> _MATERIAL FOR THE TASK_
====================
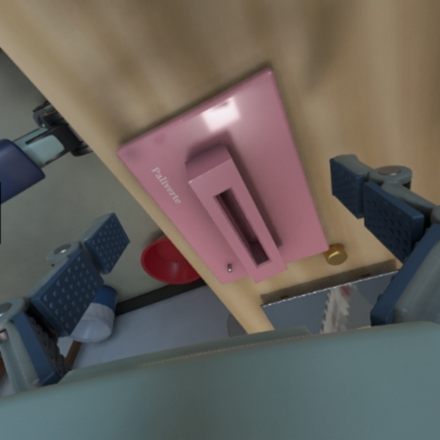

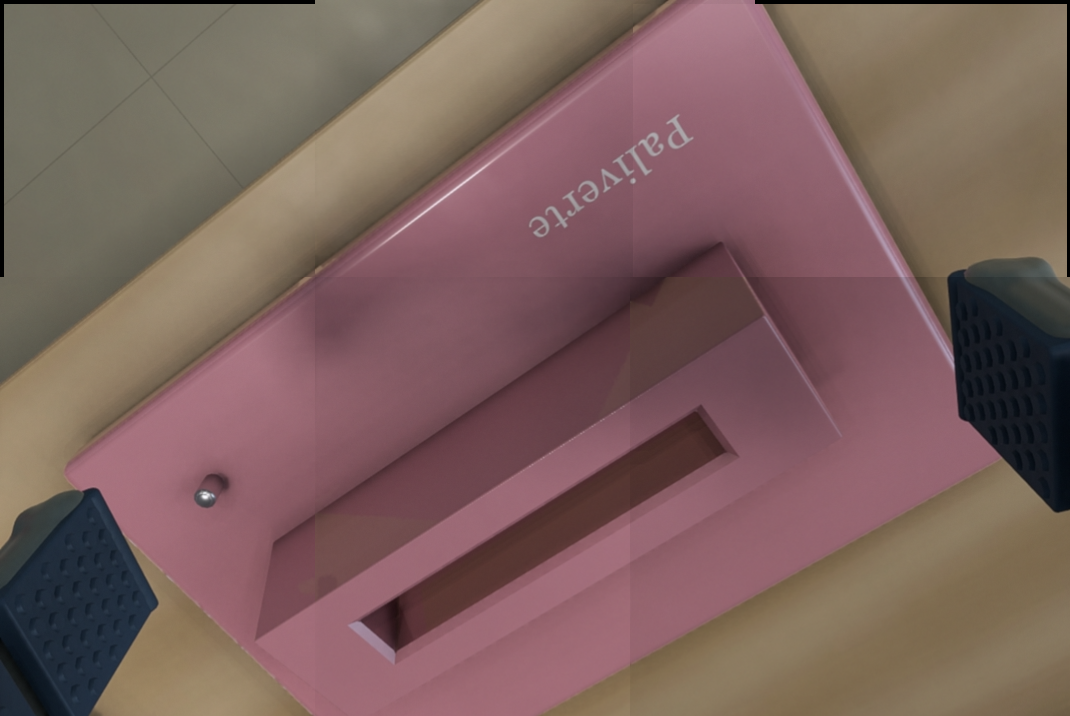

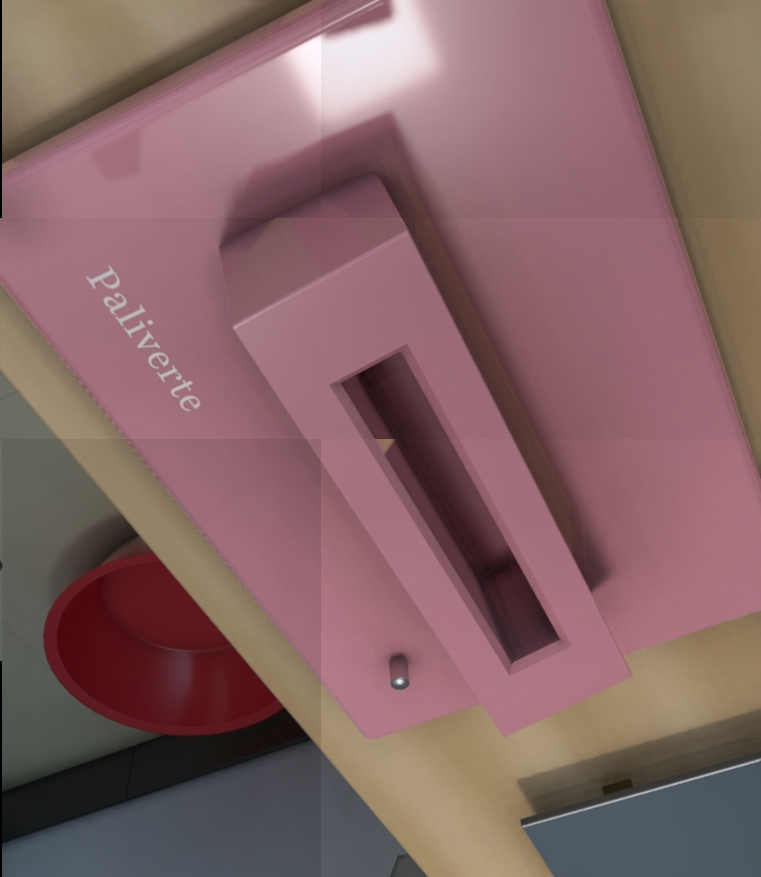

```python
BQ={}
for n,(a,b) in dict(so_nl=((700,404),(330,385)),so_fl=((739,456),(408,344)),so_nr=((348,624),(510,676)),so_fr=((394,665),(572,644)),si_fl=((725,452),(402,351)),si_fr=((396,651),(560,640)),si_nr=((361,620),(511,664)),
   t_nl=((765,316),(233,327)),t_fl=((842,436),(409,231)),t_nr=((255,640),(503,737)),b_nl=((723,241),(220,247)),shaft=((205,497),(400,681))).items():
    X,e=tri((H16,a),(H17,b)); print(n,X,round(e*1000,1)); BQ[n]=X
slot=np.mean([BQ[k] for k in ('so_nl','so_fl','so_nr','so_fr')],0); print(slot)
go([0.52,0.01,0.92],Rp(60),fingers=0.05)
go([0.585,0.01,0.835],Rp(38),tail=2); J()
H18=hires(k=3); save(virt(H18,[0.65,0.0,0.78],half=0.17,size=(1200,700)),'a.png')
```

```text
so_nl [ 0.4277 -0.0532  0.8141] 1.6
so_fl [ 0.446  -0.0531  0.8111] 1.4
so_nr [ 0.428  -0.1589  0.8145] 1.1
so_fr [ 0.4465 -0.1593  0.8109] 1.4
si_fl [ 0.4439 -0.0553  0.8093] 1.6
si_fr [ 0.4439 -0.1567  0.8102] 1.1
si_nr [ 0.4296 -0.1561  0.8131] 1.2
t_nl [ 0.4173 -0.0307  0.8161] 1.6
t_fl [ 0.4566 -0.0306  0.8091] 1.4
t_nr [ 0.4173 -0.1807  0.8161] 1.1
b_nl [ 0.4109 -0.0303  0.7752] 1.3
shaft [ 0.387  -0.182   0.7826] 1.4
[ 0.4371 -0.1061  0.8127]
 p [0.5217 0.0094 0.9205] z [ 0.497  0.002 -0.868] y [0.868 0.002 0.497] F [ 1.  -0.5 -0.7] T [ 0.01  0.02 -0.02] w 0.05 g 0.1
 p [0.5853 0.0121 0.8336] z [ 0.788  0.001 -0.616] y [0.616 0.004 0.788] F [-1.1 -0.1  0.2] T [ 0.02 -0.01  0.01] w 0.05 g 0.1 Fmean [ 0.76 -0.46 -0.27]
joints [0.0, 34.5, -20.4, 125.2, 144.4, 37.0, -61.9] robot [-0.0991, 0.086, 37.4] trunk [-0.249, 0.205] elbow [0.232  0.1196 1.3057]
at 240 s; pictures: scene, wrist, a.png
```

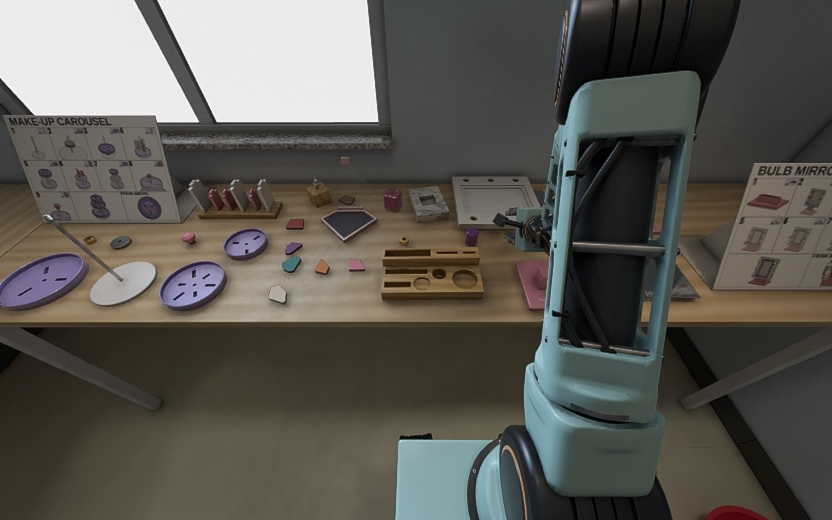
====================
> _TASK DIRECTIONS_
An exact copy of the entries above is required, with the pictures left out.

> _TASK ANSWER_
```python
BQ={}
for n,(a,b) in dict(so_nl=((700,404),(330,385)),so_fl=((739,456),(408,344)),so_nr=((348,624),(510,676)),so_fr=((394,665),(572,644)),si_fl=((725,452),(402,351)),si_fr=((396,651),(560,640)),si_nr=((361,620),(511,664)),
   t_nl=((765,316),(233,327)),t_fl=((842,436),(409,231)),t_nr=((255,640),(503,737)),b_nl=((723,241),(220,247)),shaft=((205,497),(400,681))).items():
    X,e=tri((H16,a),(H17,b)); print(n,X,round(e*1000,1)); BQ[n]=X
slot=np.mean([BQ[k] for k in ('so_nl','so_fl','so_nr','so_fr')],0); print(slot)
go([0.52,0.01,0.92],Rp(60),fingers=0.05)
go([0.585,0.01,0.835],Rp(38),tail=2); J()
H18=hires(k=3); save(virt(H18,[0.65,0.0,0.78],half=0.17,size=(1200,700)),'a.png')
```

```text
so_nl [ 0.4277 -0.0532  0.8141] 1.6
so_fl [ 0.446  -0.0531  0.8111] 1.4
so_nr [ 0.428  -0.1589  0.8145] 1.1
so_fr [ 0.4465 -0.1593  0.8109] 1.4
si_fl [ 0.4439 -0.0553  0.8093] 1.6
si_fr [ 0.4439 -0.1567  0.8102] 1.1
si_nr [ 0.4296 -0.1561  0.8131] 1.2
t_nl [ 0.4173 -0.0307  0.8161] 1.6
t_fl [ 0.4566 -0.0306  0.8091] 1.4
t_nr [ 0.4173 -0.1807  0.8161] 1.1
b_nl [ 0.4109 -0.0303  0.7752] 1.3
shaft [ 0.387  -0.182   0.7826] 1.4
[ 0.4371 -0.1061  0.8127]
 p [0.5217 0.0094 0.9205] z [ 0.497  0.002 -0.868] y [0.868 0.002 0.497] F [ 1.  -0.5 -0.7] T [ 0.01  0.02 -0.02] w 0.05 g 0.1
 p [0.5853 0.0121 0.8336] z [ 0.788  0.001 -0.616] y [0.616 0.004 0.788] F [-1.1 -0.1  0.2] T [ 0.02 -0.01  0.01] w 0.05 g 0.1 Fmean [ 0.76 -0.46 -0.27]
joints [0.0, 34.5, -20.4, 125.2, 144.4, 37.0, -61.9] robot [-0.0991, 0.086, 37.4] trunk [-0.249, 0.205] elbow [0.232  0.1196 1.3057]
at 240 s; pictures: scene, wrist, a.png
```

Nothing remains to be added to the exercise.